During the presidential campaign, we were told that Barack Obama was another Lincoln. At the time, I recall thinking that he might very well be another Lincoln, but certainly not Abe. Then we were told he was another FDR, which was certainly closer to the truth, and not just because they both smoked cigarettes and made Narcissus look like a shrinking violet. But, now that he’s been in office for a while, he mostly reminds me of Wile E. Coyote. He thinks he’s very clever, but he keeps falling off the cliff while holding the anvil he intended to drop on the Roadrunner.
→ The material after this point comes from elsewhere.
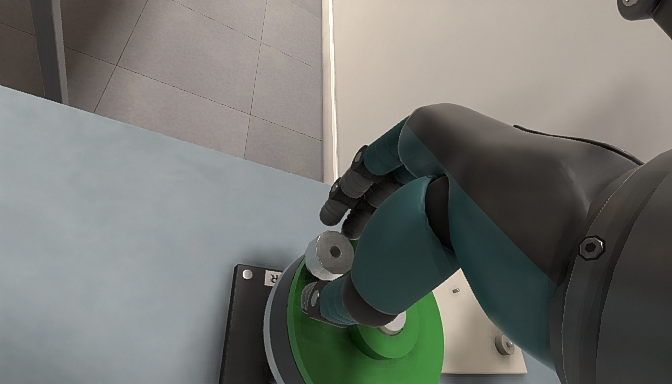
I felt that those people who insisted last year that, down deep, Obama was a Muslim were being unfair. While I had to question what sort of Christian would have sat in Jeremiah Wright’s church, soaking up all that racist swill for 20 years, at least the Trinity United Church of Christ wasn’t a mosque. But I have to confess Obama seems to be doing everything he can to make me question my earlier judgment.
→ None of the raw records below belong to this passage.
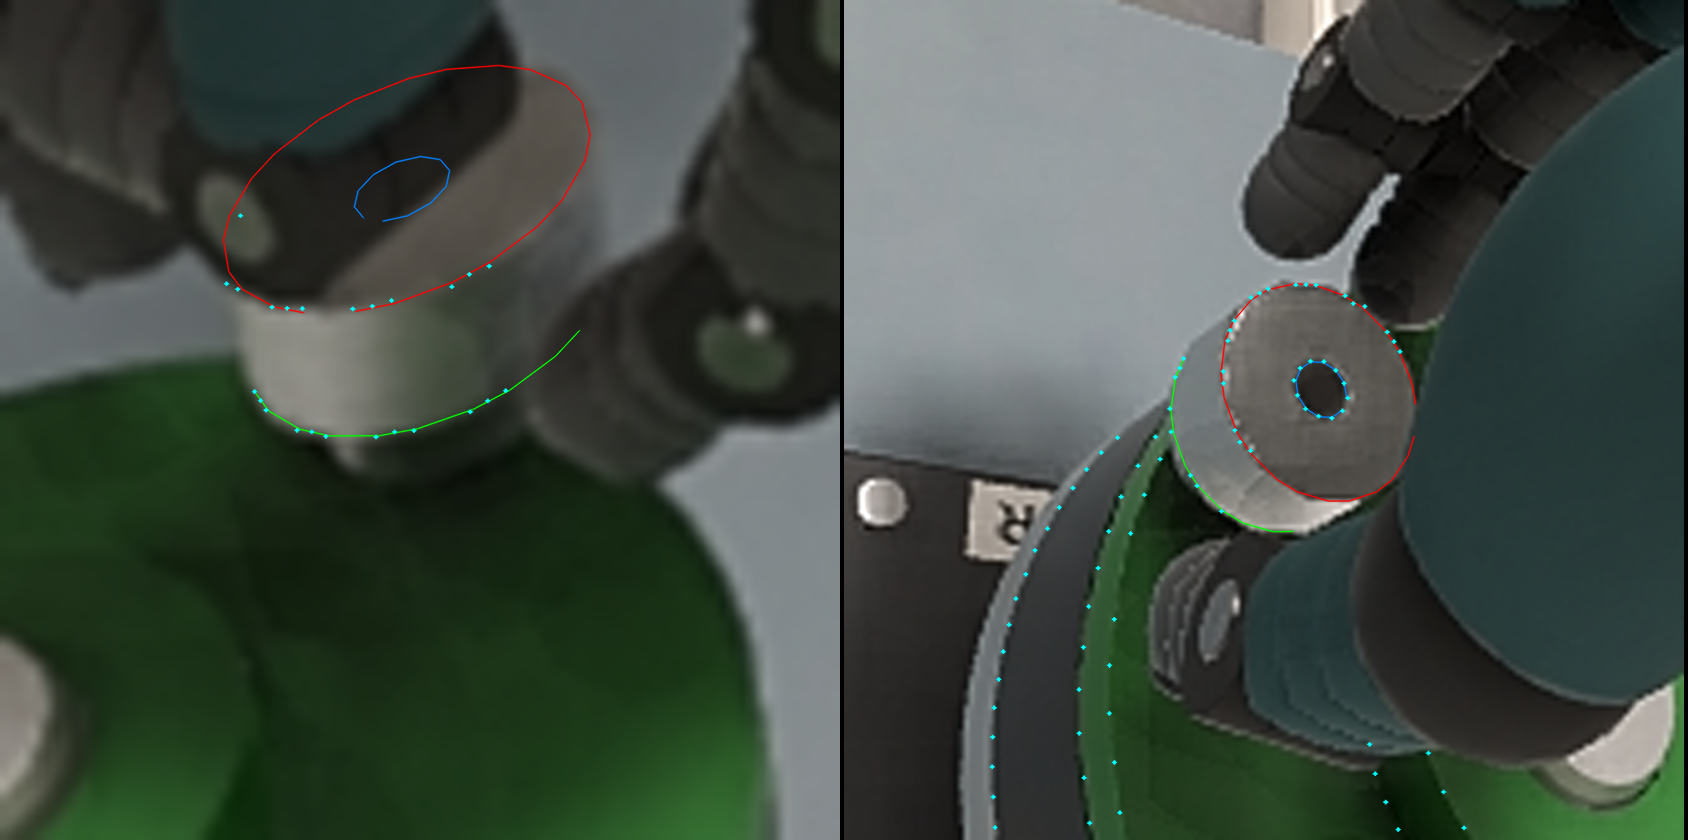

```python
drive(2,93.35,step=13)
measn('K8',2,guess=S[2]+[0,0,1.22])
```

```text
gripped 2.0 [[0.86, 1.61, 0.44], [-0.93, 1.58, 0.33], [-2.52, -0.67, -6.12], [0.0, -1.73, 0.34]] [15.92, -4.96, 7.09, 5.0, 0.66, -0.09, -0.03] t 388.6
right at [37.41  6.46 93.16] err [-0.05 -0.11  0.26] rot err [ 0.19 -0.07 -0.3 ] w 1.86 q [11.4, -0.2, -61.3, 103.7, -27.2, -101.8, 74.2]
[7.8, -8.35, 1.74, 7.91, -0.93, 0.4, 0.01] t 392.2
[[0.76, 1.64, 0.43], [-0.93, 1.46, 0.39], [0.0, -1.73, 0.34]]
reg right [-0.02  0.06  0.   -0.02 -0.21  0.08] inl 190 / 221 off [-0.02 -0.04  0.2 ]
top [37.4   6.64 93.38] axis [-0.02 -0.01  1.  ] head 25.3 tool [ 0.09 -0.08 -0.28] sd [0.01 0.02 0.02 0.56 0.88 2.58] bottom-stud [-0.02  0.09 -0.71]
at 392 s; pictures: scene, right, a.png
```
At a time when Iran, not to mention North Korea, is shaking a nuclear-armed fist at the world, Obama is telling Russia he’d like to dismantle our nuclear weapons. I’m afraid that, as a means of providing America with a viable national defense, his approach verges on the suicidal. On the other hand, if it’s his intention to join the likes of Kofi Annan, Yasser Arafat, Al Gore, Le Duc Tho and Jimmy Carter, as Nobel Peace Prize winners, it’s an absolutely brilliant strategy.
One of my readers wrote to say that after watching the Obamas behave like hicks when they visited Queen Elizabeth, he felt as if a pair of hillbillies was representing America. That made me think there might be a TV series lurking there, an updated version of “The Beverly Hillbillies,” with the lucky family moving east, instead of west, after their gusher comes in.
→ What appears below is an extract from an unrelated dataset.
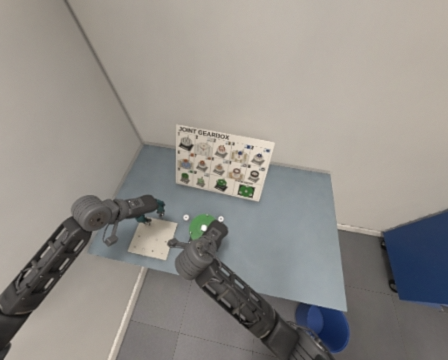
God forbid we mention “Islamic fascism,” lest King Abdullah forget how cute our president looked bowing and scraping to him. Furthermore, we are no longer supposed to call “the war on terrorism” the war on terrorism because, I suppose, it might give certain people the idea that we actually hold a grudge against the barbarians who are sworn to kill us.
So far as I’m concerned, the only term they’ve come up with that I approve of is “man-made disaster,” which was invented by Janet Napolitano. Understand, I don’t sanction her using it as a euphemism for 9/11. The only reason I like it is because I think it so perfectly defines the Obama presidency.